Advantages of Foundation fieldbus
SMART Instruments are analogue signal used to represent a physical quantity for example 0-10bar, 0-100degC & can be configured for control or feedback. The reason the range starts at 4mA is to make it easier to distinguish between a genuine fault condition like an open circuit or when there is actually just no process variable. Typically there will only be one device per loop.
Foundation field bus is a digital AC signal which operates under the master slave protocol. There can be multiple devices on a loop known as a network and all have to be Fieldbus comparable and the total network must be within a specified length for use without a repeater
Advantages of FF devices -
Reduced Hardware Requirements
• Smaller System Footprint
• Reduced Device Count
• An Open Network Standard
• Faster Commissioning
• High Signal Integrity
• Greater Signal Fidelity
• Tighter Control
• Real-time Signal Status & Data Quality
• More Powerful Devices
• Enhanced Diagnostics
There can be a huge savings in wiring and I/O costs for a new plant project due to the multidrop and digital capability inherent in FF. Also the inclusion of diagnostic and multivariable information makes commissioning and troubleshooting tasks much easier.
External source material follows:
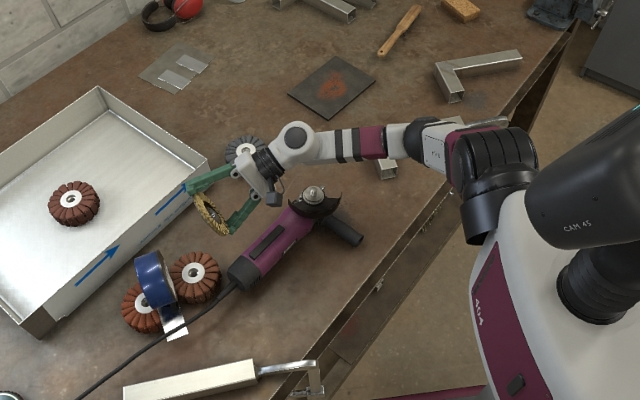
4-20 mA/HART can deliver non-real-time digital information, FOUNDATION fieldbus delivers real-time digital information. So for FF the real-time PV is also digital. Additionally, for the PV, Fieldbus also provides real-time status telling the operators and control strategy what the status of the PV is: Good, Bad (e.g. sensor failure), or Uncertain (e.g. outside calibrated range). This allows operators and the control strategy to clearly tell the difference between an extreme process condition and a sensor failure (because a sensor failure need not be flagged in the PV value by masquerading high > 20 mA or low < 4 mA PV) thus tripping the loop even though there is nothing wrong with the process. Fieldbus also means you can get multiple variables from devices in real-time. Many devices today provide multiple variables, but to put it to good use they have to be real-time; and only FF does that.
Another important point is that 4-20 mA signals go hand-in-hand with on-off signals for discrete devices, and there is no HART for on-off signals. Therefore, there is no HART in on-off valves and other discrete devices which account for maybe half of the I/O count. A major reason for using FF is that FF makes all devices digital including intelligent two-wire on-off valves. That is, multiple real-time I/O, central configuration, and diagnostics etc. for all devices in the plant, not just some. FF also eliminates the need for proprietary protocols for electric actuators / motor operated valves (MOV) and tank gauging systems.
Apart from reducing wiring because multiple devices can connect on the same fieldbus like you mentioned, further wiring savings are also achieved because there are multiple real-time I/O SIGNALS per device over the same two wires. On average devices have about 3 I/O signals each, such as command and feedback for a valve. An electric actuator / motor operated valve (MOV) has many more. In the past, often only 1 I/O per device was connected due to the high cost of 4-20 mA and on-off wiring, I/O cards, and marshalling etc., but with fieldbus all the signals in a device can be used. That is, dramatic wiring reduction and access to full device functionality. With fieldbus you get real-time position feedback on every valve because no additional wires are required. You get the additional real-time measurements in flow and level transmitters because no additional I/O is required.